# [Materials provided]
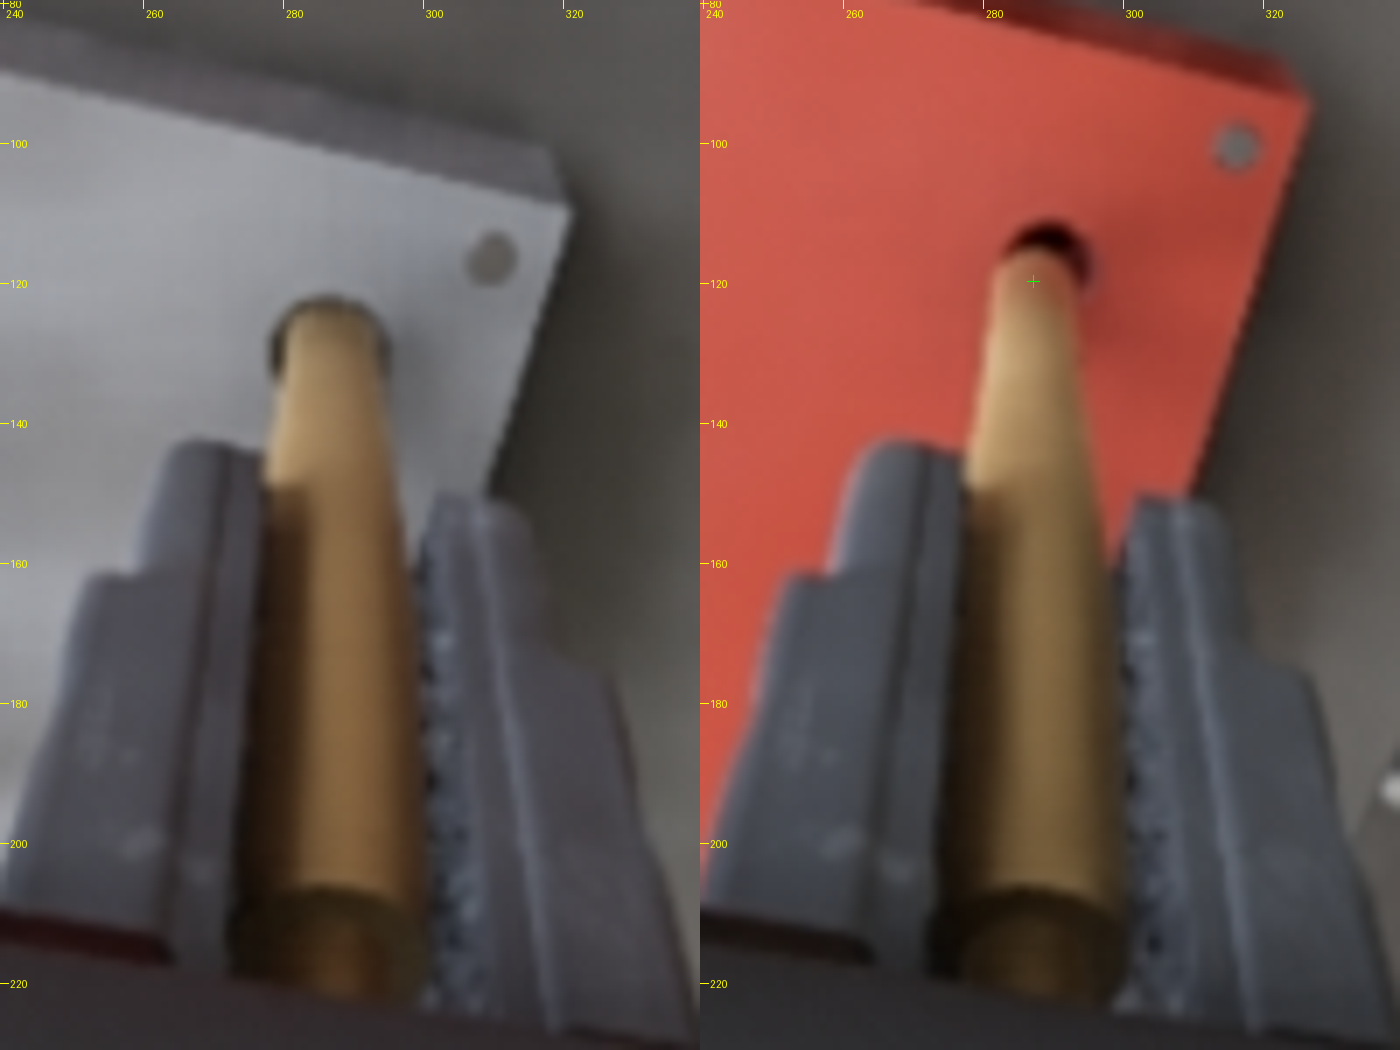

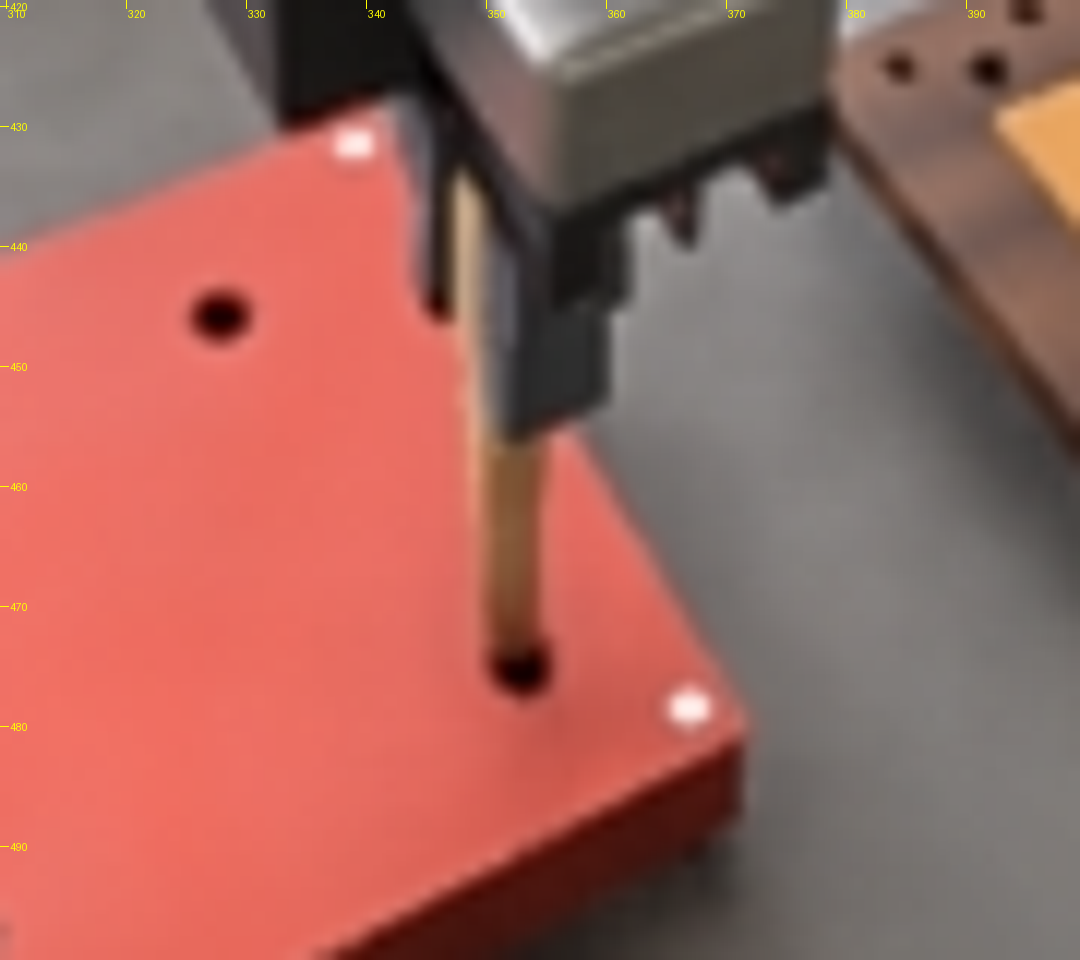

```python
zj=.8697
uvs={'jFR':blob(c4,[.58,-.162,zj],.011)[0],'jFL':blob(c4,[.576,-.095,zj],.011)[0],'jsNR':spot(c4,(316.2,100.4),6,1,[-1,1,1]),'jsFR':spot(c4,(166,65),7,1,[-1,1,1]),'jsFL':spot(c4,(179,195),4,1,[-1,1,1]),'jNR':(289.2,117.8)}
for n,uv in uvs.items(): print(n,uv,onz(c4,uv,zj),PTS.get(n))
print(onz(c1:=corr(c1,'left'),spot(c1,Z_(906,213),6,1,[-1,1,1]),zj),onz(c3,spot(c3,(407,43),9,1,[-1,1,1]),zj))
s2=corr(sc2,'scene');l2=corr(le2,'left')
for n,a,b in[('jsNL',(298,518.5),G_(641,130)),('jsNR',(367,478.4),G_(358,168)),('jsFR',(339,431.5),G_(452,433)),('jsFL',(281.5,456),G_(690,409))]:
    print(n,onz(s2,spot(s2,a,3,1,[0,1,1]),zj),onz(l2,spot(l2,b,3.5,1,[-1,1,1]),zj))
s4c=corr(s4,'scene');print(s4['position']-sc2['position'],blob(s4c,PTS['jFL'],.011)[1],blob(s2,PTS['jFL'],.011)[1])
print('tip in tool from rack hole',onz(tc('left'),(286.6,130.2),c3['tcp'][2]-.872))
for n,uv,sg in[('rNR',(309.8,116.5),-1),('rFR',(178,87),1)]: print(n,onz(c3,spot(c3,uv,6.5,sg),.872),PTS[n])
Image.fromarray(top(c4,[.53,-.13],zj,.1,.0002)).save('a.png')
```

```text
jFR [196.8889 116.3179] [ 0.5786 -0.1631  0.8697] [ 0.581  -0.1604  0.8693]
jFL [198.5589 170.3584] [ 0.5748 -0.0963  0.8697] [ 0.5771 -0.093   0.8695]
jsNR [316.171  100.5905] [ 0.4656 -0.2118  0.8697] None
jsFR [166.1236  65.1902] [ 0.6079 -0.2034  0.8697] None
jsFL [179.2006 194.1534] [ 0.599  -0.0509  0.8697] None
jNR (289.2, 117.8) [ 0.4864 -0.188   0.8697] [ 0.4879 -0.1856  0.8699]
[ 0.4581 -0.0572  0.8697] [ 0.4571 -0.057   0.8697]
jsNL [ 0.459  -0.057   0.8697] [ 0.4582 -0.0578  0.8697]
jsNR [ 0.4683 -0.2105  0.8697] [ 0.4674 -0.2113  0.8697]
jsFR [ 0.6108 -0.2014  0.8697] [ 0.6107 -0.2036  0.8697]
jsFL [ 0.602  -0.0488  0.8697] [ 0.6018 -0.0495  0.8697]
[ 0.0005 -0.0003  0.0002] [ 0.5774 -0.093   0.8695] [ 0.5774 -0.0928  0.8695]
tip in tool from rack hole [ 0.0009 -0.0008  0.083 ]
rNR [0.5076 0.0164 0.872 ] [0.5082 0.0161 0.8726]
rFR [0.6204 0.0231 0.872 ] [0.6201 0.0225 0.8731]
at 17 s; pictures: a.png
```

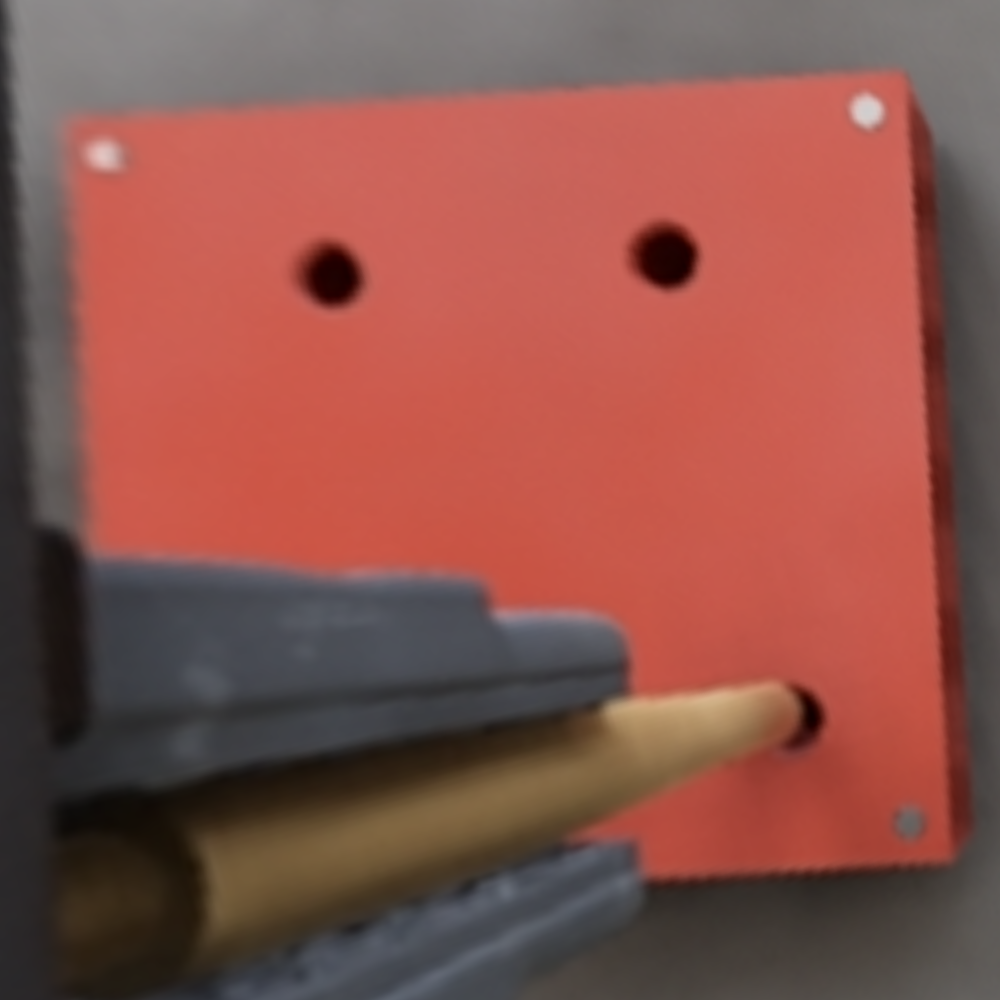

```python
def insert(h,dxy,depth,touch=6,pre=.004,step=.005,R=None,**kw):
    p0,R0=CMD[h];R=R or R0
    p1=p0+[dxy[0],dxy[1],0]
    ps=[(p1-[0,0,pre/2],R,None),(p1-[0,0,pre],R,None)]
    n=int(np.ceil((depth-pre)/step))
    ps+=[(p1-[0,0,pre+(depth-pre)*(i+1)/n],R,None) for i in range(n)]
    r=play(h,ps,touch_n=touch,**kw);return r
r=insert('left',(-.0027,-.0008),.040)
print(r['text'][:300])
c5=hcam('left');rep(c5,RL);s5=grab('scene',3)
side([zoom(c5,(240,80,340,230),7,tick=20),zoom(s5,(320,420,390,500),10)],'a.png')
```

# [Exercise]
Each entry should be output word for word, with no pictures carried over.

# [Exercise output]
```python
zj=.8697
uvs={'jFR':blob(c4,[.58,-.162,zj],.011)[0],'jFL':blob(c4,[.576,-.095,zj],.011)[0],'jsNR':spot(c4,(316.2,100.4),6,1,[-1,1,1]),'jsFR':spot(c4,(166,65),7,1,[-1,1,1]),'jsFL':spot(c4,(179,195),4,1,[-1,1,1]),'jNR':(289.2,117.8)}
for n,uv in uvs.items(): print(n,uv,onz(c4,uv,zj),PTS.get(n))
print(onz(c1:=corr(c1,'left'),spot(c1,Z_(906,213),6,1,[-1,1,1]),zj),onz(c3,spot(c3,(407,43),9,1,[-1,1,1]),zj))
s2=corr(sc2,'scene');l2=corr(le2,'left')
for n,a,b in[('jsNL',(298,518.5),G_(641,130)),('jsNR',(367,478.4),G_(358,168)),('jsFR',(339,431.5),G_(452,433)),('jsFL',(281.5,456),G_(690,409))]:
    print(n,onz(s2,spot(s2,a,3,1,[0,1,1]),zj),onz(l2,spot(l2,b,3.5,1,[-1,1,1]),zj))
s4c=corr(s4,'scene');print(s4['position']-sc2['position'],blob(s4c,PTS['jFL'],.011)[1],blob(s2,PTS['jFL'],.011)[1])
print('tip in tool from rack hole',onz(tc('left'),(286.6,130.2),c3['tcp'][2]-.872))
for n,uv,sg in[('rNR',(309.8,116.5),-1),('rFR',(178,87),1)]: print(n,onz(c3,spot(c3,uv,6.5,sg),.872),PTS[n])
Image.fromarray(top(c4,[.53,-.13],zj,.1,.0002)).save('a.png')
```

```text
jFR [196.8889 116.3179] [ 0.5786 -0.1631  0.8697] [ 0.581  -0.1604  0.8693]
jFL [198.5589 170.3584] [ 0.5748 -0.0963  0.8697] [ 0.5771 -0.093   0.8695]
jsNR [316.171  100.5905] [ 0.4656 -0.2118  0.8697] None
jsFR [166.1236  65.1902] [ 0.6079 -0.2034  0.8697] None
jsFL [179.2006 194.1534] [ 0.599  -0.0509  0.8697] None
jNR (289.2, 117.8) [ 0.4864 -0.188   0.8697] [ 0.4879 -0.1856  0.8699]
[ 0.4581 -0.0572  0.8697] [ 0.4571 -0.057   0.8697]
jsNL [ 0.459  -0.057   0.8697] [ 0.4582 -0.0578  0.8697]
jsNR [ 0.4683 -0.2105  0.8697] [ 0.4674 -0.2113  0.8697]
jsFR [ 0.6108 -0.2014  0.8697] [ 0.6107 -0.2036  0.8697]
jsFL [ 0.602  -0.0488  0.8697] [ 0.6018 -0.0495  0.8697]
[ 0.0005 -0.0003  0.0002] [ 0.5774 -0.093   0.8695] [ 0.5774 -0.0928  0.8695]
tip in tool from rack hole [ 0.0009 -0.0008  0.083 ]
rNR [0.5076 0.0164 0.872 ] [0.5082 0.0161 0.8726]
rFR [0.6204 0.0231 0.872 ] [0.6201 0.0225 0.8731]
at 17 s; pictures: a.png
```


```python
def insert(h,dxy,depth,touch=6,pre=.004,step=.005,R=None,**kw):
    p0,R0=CMD[h];R=R or R0
    p1=p0+[dxy[0],dxy[1],0]
    ps=[(p1-[0,0,pre/2],R,None),(p1-[0,0,pre],R,None)]
    n=int(np.ceil((depth-pre)/step))
    ps+=[(p1-[0,0,pre+(depth-pre)*(i+1)/n],R,None) for i in range(n)]
    r=play(h,ps,touch_n=touch,**kw);return r
r=insert('left',(-.0027,-.0008),.040)
print(r['text'][:300])
c5=hcam('left');rep(c5,RL);s5=grab('scene',3)
side([zoom(c5,(240,80,340,230),7,tick=20),zoom(s5,(320,420,390,500),10)],'a.png')
```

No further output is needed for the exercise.